Stumpo: scelta non indolore, ma senza modifiche è evidente

Minoranza Pd insiste: correggere Italicum o è no al referendum

Roma, 8 ago. (askanews) - Resta alta la tensione nel Pd in vista del referendum sulla riforma costituzionale. Dopo il via libera della Cassazione, la minoranza dem incalza ancora: ora bisogna correggere la legge elettorale altrimenti voteremo no, una "scelta non indolore, ma ci appare evidente che le due cose, riforme e Italicum, si tengono insieme malamente". Una linea rilanciata da Nico Stumpo della sinistra Pd.

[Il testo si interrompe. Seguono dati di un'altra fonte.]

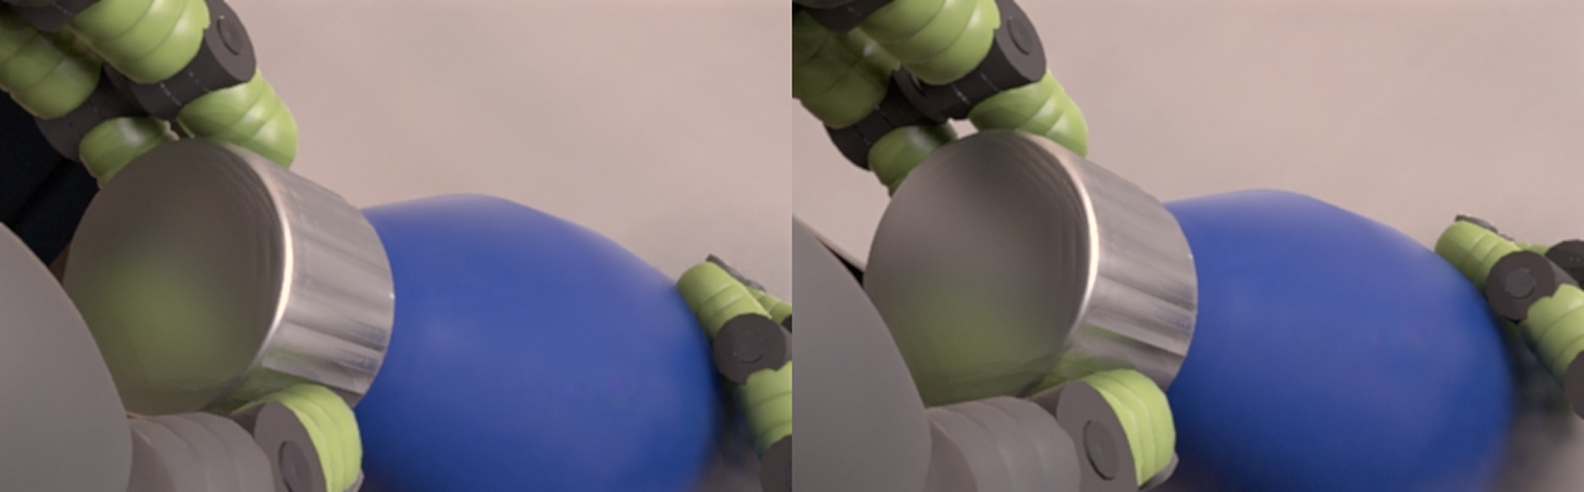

"Quello che ha fatto la Cassazione - premette il deputato dem - non dovrebbe essere oggetto di commenti, anche perché il referendum era stato sottoscritto già dai parlamentari, rendendo di per sé superfluo il ricorso alla raccolta delle firme. Da oggi - aggiunge Stumpo - scatta ufficialmente il tempo a disposizione del governo per stabilire la data della consultazione: sessanta giorni per definire la data e, poi, dai 50 ai 70 giorni per tenere il referendum. In tutto, 130 giorni, al massimo. Una lunga campagna referendaria che può essere fatta nel merito oppure no. Io mi auguro che non sia fatta di dichiarazioni estemporanee e che il tempo impiegato sia inferiore ai 130 giorni".

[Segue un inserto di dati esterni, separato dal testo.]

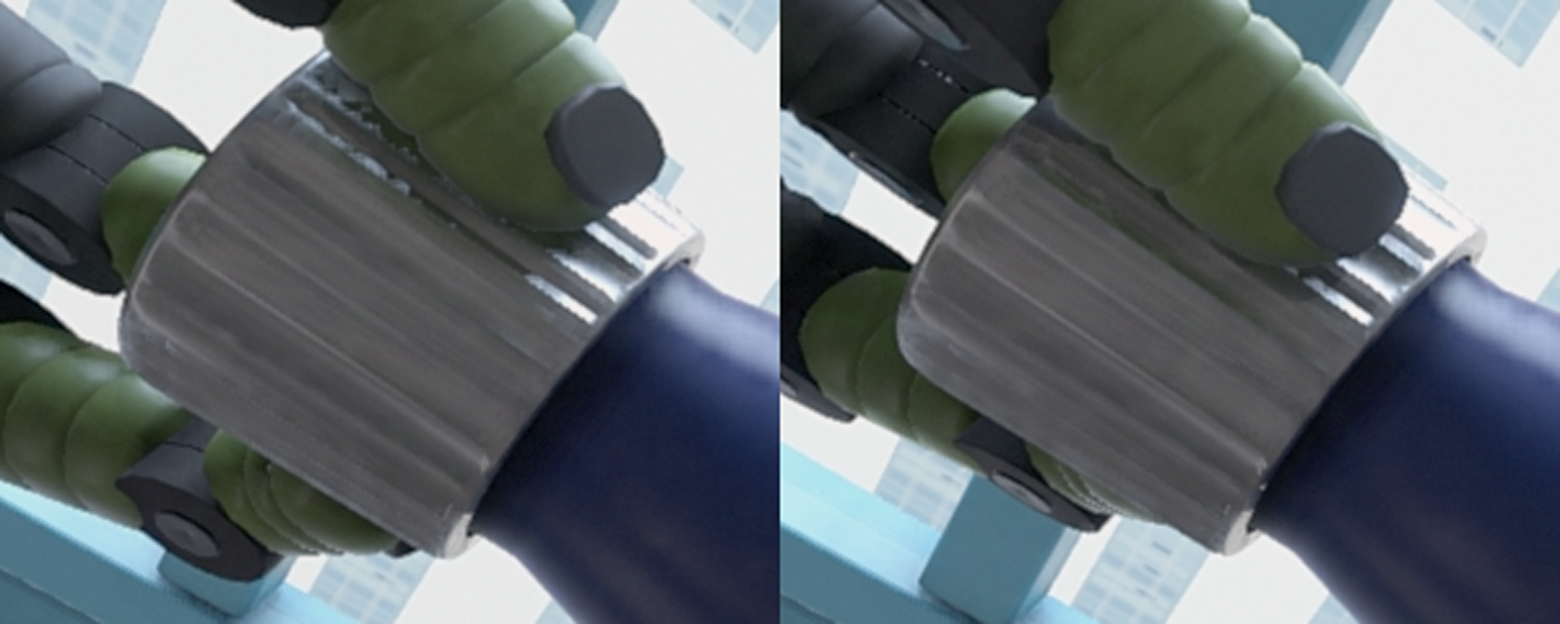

"L'augurio - prosegue Stumpo - è che questo tempo sia impiegato per mettere a posto quegli aspetti, anche esterni, che riguardano da vicino le riforme costituzionali e che possono consentire al referendum di avere una larga e convinta partecipazione. Se non ci fossero modifiche alla legge elettorale, purtroppo, ci troveremmo in una posizione diversa da quella del governo e della maggioranza del partito. Si tratta di una scelta non indolore, ma ci appare evidente che le due cose, riforme e Italicum, si tengono insieme malamente. Noi abbiamo posto una serie di questioni, dal primo momento, e abbiamo detto che non andava bene la legge elettorale, tanto più che non la votammo. E' chiaro che sulla riforma costituzionale non potevamo fare diversamente, ora però con il referendum si possono rimettere a posto le cose. Bisogna intervenire seriamente prima che scatti l'ora finale del referendum".